Biyoteknoloji Vadisi, modern ve çevreci mimarisi ile organize sanayi bölgeleri ve nitelikli endüstri bölgelerinin içinde bulundurması gereken unsurları bünyesinde inşa edecek. Yine teknolojiyi önde tutarak nesnelerin interneti (IOT), Web3, Metaverse gibi yeni kavramları içselleştiren ve her bir ögesinde teknolojiyi öne çıkaran mühendislik yapılarını bünyesinde barındıracak. Ulusal ve uluslararası etkinliklere olanak tanıyan konumu itibariyle biyoteknoloji alanında akademik ve entelektüel oluşumlara yakın olması sebebiyle konu odaklı teknoloji geliştirme bölgesi, kuluçka merkezi ve serbest bölge gibi alt birimler ihtiva ederken, kendi oluşturduğu teknogirişim sermaye fonu ile risk sermayesi ve melek yatırımcı ağlarını da bünyesinde barındırması da bekleniyor. Biyoteknoloji alanında ihtiyaç duyulan küçük sanayiye hizmet edecek dükkanlar ve ortak kullanıma müsait atölyeler, laboratuvarlar, test ve kalibrasyon merkezleri, sterilizasyon tesisleri, depo ve antrepolar, arıtma tesisleri gibi unsurlar içermesi planlanıyor. Hastane, konaklama, restoran ve yemekhane, sosyal tesisler, çocuk bakım evleri, postane, itfaiye, ibadethaneler, parklar gibi sosyal donatı alanlarının olacağı Biyoteknoloji Vadisinin, kullanıcılarını bölgede var olmaktan keyif aldıran bir ambiyansa sahip olması hedefleniyor. Bölge yönetiminin tüm sanayicilere, girişimcilere ve diğer paydaşlara tatmin edici olanaklar sunduğu dinamik bir yönetim anlayışının hâkim olması bekleniyor.

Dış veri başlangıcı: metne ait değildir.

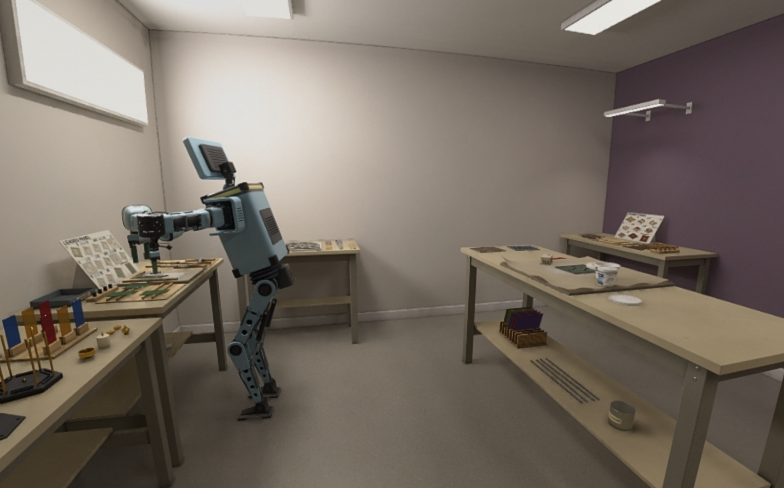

BİYOSAD’ın önümüzdeki dönemlerde geliştirmeyi planladığı yeni projeler nelerdir? Dernek olarak hedeflerinizi anlatır mısınız? Global piyasalardaki hedefleriniz ne olacak?

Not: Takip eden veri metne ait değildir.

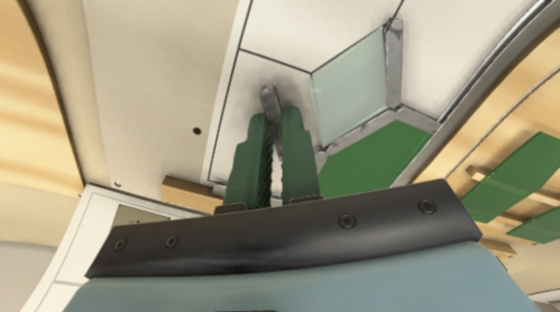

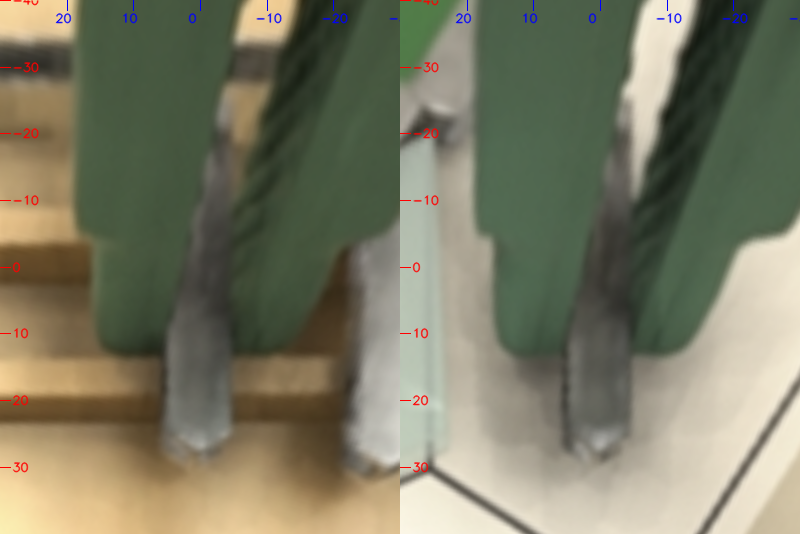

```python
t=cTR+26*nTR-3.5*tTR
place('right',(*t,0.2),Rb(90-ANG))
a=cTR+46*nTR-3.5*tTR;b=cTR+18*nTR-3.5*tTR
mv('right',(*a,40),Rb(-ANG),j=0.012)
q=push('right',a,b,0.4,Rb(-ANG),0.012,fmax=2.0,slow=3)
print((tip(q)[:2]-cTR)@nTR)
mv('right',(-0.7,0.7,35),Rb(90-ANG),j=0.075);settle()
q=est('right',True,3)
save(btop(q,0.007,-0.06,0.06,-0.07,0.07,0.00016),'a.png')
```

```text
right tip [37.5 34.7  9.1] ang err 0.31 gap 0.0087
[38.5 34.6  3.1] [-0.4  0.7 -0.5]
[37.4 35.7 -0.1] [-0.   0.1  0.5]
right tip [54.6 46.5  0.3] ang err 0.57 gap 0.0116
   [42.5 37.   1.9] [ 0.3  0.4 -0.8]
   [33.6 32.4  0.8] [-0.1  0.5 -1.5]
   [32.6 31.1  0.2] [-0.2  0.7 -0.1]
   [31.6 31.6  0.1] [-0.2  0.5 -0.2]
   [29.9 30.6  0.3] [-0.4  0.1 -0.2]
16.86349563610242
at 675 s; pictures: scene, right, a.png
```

Yerli ve milli üretimin yurt dışı pazarlarda tanıtımını yapmak, sergi ve fuarlarda ülkemizin biyoteknoloji imkân ve kabiliyetlerini global pazar temsilcilerine sunabilmek, yatırım sermayesini Biyoteknoloji Vadisi’nde yürütülecek ortak projeler için çekebilmek, BİYOSAD aktörlerinin de pazarda emin adımlarla yürüdüğünü ve kısa sürede dünya pazarında önemli yer edineceğini hissettirmek önem taşıyor. Önümüzdeki süreçte dünya genelinde klinik çalışmalara verilen önem artarken, ürünlerin akreditasyonu ve sertifikalandırılması da bir o kadar önem kazanıyor. Biz de Biyoteknoloji Vadisi’nde bu yetenekleri geliştirmeyi hedefliyoruz. Girişimcilerin yerinde AR-GE, eğitim, test, kalibrasyon ve sertifikasyon gibi süreçlerinde yaşayacağı zorluklarda onlara çözüm üreten bir partner olarak yanlarında olacağız ve süreçleri hızlandıracağız.